= Prerelease cover version =

In the music industry, a prerelease cover version is a type of cover version that arose during the "iTunes era" of the early 2010s when a cover artist released a version of a song before the original artist does. This practise took advantage of a 'release window'; it occurred when an upcoming song receives much airplay despite not yet having been released. Prerelease cover versions were common in the UK for a period because of the unique situation there in that songs by big acts got weeks of airplay before being released, giving cover artists enough time for session musicians and computer experts to record a near-exact cover version of the song. For example, UK number one "Talk Dirty" by Jason Derulo featuring 2 Chainz, made No. 71 the week before it made No. 1 in the form of a prerelease cover version by Select Hits. Usually the original artist's record label would notice the cover version and release the original early; one example is when Can You Blow My covered Flo Rida's "Whistle" and making the top 40 at No. 38, causing Rida's record label to rush-release the song mid-week. Avicii's "Wake Me Up!" was intended to be released on 8 September 2013 however on 15 July 2013 the Official Charts Company announced that it would be released that week after a group called Spark Productions recorded a prerelease cover version and made No. 26 on the UK Singles Chart with it.

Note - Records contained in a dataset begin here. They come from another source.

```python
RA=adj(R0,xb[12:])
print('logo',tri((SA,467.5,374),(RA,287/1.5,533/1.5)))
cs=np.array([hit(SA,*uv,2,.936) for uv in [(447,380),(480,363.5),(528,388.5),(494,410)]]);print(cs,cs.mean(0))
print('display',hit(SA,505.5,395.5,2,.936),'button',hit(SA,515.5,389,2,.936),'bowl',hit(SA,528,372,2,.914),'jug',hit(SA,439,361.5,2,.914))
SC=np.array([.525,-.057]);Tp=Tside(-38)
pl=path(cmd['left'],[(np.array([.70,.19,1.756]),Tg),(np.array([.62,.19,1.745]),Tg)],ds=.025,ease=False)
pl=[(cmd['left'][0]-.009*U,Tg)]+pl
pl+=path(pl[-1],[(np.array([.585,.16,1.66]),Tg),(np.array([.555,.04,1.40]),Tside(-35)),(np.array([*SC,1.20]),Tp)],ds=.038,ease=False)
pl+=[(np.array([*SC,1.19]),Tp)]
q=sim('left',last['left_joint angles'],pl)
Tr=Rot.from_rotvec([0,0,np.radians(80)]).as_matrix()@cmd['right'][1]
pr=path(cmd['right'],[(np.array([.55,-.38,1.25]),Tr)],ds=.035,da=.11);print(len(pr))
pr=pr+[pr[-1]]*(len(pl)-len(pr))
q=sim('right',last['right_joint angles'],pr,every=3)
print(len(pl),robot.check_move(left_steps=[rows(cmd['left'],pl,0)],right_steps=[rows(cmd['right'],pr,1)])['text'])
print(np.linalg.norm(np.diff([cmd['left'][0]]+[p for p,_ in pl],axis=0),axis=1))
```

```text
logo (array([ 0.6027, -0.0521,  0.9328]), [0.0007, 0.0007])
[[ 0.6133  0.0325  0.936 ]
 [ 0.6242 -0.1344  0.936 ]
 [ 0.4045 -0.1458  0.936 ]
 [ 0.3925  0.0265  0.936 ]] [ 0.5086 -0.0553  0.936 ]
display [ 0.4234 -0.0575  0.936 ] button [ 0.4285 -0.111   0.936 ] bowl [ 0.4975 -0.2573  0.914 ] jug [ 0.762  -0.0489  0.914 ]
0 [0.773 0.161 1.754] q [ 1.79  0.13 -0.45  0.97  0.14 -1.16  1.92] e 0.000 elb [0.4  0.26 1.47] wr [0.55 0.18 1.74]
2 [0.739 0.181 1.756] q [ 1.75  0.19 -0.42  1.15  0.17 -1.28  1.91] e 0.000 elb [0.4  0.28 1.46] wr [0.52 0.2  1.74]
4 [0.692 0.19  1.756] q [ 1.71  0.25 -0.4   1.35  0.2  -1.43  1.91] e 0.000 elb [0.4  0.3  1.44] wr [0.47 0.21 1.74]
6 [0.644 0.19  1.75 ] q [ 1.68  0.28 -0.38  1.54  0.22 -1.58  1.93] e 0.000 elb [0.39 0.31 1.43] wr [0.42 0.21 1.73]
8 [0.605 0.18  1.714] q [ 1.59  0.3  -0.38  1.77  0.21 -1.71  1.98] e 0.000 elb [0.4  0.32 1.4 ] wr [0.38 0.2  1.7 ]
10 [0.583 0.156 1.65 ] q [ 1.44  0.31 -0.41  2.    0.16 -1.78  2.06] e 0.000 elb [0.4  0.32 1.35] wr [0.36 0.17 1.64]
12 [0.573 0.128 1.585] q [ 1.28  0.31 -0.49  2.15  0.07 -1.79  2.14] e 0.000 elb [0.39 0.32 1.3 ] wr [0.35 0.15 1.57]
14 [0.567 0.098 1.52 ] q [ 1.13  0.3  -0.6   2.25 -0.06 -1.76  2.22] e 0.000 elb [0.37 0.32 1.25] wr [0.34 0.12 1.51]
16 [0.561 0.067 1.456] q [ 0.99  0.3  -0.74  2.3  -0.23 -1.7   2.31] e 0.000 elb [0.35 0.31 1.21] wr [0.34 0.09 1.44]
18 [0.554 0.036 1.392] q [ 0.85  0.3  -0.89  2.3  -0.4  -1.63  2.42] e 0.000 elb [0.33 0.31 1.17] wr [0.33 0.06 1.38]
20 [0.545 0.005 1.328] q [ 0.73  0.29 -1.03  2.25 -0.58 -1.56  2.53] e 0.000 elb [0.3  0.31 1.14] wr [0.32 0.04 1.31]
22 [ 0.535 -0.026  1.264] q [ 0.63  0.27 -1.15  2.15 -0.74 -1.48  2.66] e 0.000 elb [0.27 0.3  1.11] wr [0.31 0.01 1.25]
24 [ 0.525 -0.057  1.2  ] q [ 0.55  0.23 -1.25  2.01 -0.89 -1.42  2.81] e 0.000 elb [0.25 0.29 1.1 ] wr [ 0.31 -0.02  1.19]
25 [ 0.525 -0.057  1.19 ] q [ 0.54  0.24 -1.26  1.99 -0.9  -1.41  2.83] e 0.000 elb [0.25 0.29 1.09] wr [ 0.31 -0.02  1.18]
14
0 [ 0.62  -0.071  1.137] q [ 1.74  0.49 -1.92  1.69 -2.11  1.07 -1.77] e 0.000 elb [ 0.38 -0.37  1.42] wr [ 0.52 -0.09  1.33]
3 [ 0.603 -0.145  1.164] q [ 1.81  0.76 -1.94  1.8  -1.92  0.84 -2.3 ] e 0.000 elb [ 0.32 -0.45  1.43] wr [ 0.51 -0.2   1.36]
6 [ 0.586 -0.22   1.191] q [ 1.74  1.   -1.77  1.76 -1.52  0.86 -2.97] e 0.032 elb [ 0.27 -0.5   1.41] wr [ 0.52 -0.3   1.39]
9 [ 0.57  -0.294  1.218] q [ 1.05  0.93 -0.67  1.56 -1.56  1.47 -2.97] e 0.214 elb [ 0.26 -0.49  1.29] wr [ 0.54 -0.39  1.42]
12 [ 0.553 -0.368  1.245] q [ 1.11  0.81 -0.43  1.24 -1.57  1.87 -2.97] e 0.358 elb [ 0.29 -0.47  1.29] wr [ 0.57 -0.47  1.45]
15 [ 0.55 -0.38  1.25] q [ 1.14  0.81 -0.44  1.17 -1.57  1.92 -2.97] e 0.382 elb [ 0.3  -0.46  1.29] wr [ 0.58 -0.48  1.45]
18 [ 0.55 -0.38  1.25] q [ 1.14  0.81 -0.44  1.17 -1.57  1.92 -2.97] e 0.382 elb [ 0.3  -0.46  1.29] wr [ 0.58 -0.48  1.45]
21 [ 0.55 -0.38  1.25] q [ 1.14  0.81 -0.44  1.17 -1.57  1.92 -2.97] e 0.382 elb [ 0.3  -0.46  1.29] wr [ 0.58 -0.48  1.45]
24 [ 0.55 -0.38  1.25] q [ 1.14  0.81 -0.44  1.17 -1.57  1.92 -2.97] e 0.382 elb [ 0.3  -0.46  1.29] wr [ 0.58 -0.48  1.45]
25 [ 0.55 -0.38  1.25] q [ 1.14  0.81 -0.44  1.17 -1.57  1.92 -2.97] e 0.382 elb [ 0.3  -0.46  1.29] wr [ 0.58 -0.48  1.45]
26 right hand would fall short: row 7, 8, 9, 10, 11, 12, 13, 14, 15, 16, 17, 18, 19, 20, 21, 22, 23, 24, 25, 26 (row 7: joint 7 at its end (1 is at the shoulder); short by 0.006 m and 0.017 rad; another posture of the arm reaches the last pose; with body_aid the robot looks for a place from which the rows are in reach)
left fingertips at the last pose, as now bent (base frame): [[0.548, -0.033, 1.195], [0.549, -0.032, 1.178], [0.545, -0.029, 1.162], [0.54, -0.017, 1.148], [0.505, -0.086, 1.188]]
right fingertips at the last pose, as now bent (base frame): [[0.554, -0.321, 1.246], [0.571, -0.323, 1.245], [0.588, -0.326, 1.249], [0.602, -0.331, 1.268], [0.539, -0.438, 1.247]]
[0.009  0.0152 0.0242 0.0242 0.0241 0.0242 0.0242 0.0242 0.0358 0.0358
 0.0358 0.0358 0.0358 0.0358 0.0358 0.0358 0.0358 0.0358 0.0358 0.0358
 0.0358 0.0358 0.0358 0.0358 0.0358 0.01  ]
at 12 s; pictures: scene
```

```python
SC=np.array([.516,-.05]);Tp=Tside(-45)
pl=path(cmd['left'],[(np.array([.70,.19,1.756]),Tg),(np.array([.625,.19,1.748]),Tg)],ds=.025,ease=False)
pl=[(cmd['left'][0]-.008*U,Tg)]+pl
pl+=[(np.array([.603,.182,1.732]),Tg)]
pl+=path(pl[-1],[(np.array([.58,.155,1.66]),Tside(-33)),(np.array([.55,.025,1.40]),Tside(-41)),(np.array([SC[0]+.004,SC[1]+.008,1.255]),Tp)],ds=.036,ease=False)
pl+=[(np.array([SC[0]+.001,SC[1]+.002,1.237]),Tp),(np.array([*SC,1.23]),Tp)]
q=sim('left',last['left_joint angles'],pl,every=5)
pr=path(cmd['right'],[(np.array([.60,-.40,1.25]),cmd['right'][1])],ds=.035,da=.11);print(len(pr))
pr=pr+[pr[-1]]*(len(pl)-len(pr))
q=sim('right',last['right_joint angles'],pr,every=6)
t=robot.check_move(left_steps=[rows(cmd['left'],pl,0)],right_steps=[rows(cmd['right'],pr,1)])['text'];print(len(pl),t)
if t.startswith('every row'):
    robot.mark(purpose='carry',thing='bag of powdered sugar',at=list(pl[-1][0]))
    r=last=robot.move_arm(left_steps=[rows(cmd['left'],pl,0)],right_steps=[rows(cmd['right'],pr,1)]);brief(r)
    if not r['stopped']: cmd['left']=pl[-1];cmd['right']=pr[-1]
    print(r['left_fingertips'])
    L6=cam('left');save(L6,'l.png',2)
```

A successful prerelease cover version is Precision Tunes' version of Maroon 5's "Payphone", which sold 34,492 copies and charted in the top ten on three charts. After The Sunday Telegraph tracked him down, he said that "We have currently restructured [PT Records] and its employees, [and] are in the process of issuing takedowns [of our previously released covers] and researching accounting for those releases and plan to relinquish any monies made on the nine releases".

==Legal status==
While the practice is legal, the area of licensing they operated in has been described by PRS for Music as "tricky". Barney Hooper from PRS for Music said that along with record labels and publishers the trend was something they were "investigating" and "thinking about a bit more".
Let's say if they chart very highly - that could be quite a bit of money that the performer who was meant to perform it would be losing out on. We want consumers to know that they are buying a track or a song that's by the people they think should be performing it.
— Barney Hooper

In the United States, a songwriter has the preemptive right to determine who will record the first version of a song, making prerelease covers less common there.